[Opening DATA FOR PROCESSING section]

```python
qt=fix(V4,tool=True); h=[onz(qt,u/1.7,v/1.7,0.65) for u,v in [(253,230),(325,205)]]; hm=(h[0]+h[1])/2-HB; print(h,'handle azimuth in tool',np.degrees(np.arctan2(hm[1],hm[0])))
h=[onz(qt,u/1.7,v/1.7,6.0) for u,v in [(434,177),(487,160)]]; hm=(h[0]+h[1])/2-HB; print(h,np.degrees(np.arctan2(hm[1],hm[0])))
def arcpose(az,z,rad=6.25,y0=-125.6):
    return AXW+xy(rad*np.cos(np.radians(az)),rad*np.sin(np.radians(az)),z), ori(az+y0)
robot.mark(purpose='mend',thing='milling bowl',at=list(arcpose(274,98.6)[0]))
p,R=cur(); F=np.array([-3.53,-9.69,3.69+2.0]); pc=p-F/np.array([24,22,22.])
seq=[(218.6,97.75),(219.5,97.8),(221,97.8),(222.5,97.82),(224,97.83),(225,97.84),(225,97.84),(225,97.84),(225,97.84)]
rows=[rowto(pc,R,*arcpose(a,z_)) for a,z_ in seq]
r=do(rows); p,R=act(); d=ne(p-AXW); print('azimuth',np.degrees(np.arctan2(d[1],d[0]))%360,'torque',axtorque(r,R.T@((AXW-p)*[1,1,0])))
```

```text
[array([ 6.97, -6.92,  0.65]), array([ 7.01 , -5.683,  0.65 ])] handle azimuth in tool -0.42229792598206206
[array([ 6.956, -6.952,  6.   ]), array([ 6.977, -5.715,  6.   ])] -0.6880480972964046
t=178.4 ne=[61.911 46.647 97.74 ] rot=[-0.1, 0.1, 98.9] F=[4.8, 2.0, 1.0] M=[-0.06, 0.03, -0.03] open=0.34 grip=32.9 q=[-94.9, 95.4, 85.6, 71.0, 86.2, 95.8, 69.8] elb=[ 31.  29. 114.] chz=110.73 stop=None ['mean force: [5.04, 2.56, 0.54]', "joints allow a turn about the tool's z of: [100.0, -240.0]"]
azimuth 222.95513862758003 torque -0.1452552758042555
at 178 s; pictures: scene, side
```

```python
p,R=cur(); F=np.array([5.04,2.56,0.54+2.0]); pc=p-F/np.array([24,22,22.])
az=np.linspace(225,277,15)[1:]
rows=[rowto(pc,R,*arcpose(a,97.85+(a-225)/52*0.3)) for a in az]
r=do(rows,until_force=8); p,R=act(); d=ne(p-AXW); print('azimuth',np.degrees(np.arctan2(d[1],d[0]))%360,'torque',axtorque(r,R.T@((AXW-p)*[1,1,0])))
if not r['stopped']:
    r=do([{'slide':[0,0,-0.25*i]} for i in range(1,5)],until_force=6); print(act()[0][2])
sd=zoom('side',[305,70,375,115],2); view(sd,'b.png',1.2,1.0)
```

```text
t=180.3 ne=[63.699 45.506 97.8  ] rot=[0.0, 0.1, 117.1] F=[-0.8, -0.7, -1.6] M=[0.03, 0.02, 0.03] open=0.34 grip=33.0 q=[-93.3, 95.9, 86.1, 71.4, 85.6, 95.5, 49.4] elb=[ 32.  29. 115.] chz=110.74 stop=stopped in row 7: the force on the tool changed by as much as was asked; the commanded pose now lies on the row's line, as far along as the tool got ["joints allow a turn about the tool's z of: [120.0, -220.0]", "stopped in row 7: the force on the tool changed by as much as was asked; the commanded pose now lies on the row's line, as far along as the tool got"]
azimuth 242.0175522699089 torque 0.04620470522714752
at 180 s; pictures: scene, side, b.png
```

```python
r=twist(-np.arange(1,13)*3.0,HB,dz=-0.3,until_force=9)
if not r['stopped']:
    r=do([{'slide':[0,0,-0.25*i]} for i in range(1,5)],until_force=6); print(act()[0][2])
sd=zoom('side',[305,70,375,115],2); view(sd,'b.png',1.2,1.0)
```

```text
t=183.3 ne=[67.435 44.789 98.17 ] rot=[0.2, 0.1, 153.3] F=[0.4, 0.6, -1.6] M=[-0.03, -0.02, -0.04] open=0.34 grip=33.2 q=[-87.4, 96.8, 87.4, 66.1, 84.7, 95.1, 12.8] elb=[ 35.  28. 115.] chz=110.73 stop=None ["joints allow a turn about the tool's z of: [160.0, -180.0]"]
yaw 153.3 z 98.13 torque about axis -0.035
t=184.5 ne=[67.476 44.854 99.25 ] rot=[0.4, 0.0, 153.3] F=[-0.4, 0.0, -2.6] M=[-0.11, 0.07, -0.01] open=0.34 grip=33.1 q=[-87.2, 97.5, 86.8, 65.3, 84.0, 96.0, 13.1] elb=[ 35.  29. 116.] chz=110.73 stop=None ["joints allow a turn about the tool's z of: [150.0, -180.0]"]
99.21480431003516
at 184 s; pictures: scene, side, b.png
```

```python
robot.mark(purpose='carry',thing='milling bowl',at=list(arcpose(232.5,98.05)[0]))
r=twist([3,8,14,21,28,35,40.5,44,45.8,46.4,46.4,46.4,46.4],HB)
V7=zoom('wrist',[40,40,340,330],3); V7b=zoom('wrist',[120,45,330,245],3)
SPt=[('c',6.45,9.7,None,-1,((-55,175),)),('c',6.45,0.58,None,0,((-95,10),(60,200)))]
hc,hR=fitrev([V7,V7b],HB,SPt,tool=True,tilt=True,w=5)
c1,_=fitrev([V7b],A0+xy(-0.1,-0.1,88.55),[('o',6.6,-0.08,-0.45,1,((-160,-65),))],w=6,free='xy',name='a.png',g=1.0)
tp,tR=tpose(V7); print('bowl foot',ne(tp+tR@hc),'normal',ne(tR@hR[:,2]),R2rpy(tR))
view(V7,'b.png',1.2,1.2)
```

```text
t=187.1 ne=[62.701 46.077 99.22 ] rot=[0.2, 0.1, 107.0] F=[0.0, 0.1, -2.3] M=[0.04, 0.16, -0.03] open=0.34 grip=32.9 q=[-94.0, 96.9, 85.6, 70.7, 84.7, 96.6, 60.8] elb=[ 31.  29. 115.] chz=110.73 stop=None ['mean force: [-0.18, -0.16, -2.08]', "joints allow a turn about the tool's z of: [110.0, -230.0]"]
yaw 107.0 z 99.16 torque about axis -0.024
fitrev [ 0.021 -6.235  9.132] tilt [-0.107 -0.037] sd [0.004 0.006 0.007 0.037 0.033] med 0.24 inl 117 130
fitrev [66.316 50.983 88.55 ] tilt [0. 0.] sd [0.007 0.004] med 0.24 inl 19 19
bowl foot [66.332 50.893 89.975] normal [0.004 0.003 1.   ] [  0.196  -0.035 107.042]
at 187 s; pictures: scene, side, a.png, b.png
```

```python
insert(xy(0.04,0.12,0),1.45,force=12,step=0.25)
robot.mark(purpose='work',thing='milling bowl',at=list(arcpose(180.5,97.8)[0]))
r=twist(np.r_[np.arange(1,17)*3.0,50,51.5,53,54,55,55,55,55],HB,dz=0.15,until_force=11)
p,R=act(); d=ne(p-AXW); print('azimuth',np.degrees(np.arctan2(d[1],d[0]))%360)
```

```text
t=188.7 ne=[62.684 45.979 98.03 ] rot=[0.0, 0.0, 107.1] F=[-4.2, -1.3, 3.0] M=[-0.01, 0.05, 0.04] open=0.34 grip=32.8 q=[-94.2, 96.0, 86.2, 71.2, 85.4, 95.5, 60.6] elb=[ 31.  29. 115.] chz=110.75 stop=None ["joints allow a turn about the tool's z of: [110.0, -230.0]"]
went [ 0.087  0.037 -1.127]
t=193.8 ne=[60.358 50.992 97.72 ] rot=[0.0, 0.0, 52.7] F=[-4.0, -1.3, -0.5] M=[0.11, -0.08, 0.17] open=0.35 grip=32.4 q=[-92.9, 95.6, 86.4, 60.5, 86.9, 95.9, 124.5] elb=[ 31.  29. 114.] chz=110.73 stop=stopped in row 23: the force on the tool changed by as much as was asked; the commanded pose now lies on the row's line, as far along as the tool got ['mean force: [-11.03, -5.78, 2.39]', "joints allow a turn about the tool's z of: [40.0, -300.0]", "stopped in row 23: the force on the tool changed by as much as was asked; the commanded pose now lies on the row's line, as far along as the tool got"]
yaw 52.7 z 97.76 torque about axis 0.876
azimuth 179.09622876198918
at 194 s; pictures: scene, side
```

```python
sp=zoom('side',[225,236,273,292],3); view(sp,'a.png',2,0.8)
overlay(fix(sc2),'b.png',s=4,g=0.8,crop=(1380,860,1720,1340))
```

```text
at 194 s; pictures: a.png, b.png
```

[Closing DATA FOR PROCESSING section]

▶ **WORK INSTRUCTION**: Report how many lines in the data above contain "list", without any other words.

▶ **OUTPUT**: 3